2. Quentin Tarantino

A few people may have soured on old QT when he admitted that he “knew” about what Harvey Weinstein was up to all along and continued to work with him, but by and large, he’s the coolest filmmaker out there. No one makes movies quite like Tarantino (although many try and fail to emulate his signature style). Few other filmmakers are enough of an auteur that you can feel their presence from frame one right to the closing credits. Everything in a Tarantino movie belongs solely in a Tarantino movie.

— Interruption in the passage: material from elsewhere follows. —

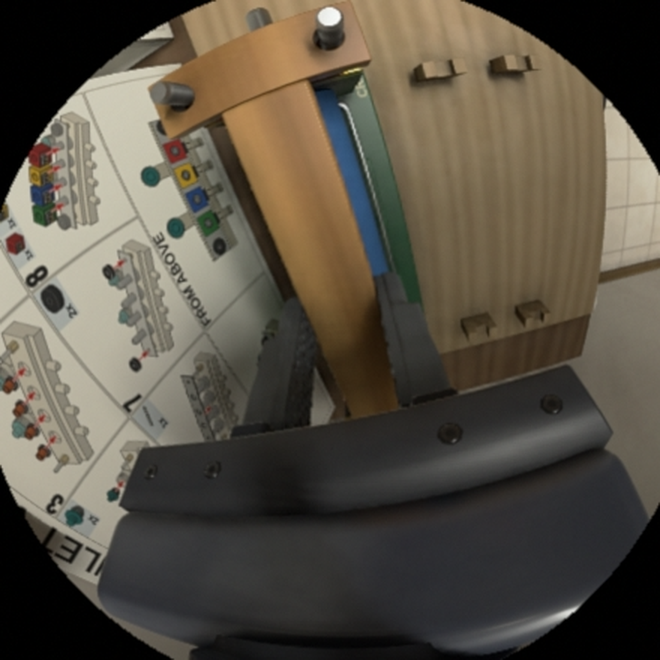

The nonlinear storylines, the pop culture references, the graphic violence, the novel-like chapter structure, the pitch black sense of humor – it’s all classic QT and anyone who tries to do it themselves ends up looking like a shameless, embarrassing ripoff.

1. Christopher Nolan

Lord only knows how Christopher Nolan keeps knocking it out of the park. He’s the Babe Ruth of film. Every single genre he touches, he crafts a timeless classic that has deep roots in that genre and will be being watched by audiences decades from now. Weirdly, he’s yet to slip up. The audiences didn’t quite latch on to his take on science fiction with the trippy Interstellar, but it was hardly panned, and audiences adored it. Inception, The Dark Knight, The Prestige, this year’s Dunkirk – every time Nolan gives something a go (war movie, superhero movie, whatever), he crafts a masterpiece that satisfies regular filmgoers and sends film fanatics into a spasm. He has a close-knit roster of actors that he keeps bringing back – Anne Hathaway, Tom Hardy, Michael Caine etc. – but any actor who hasn’t worked with him is desperate to. There’s simply no question that Christopher Nolan is the greatest director working today.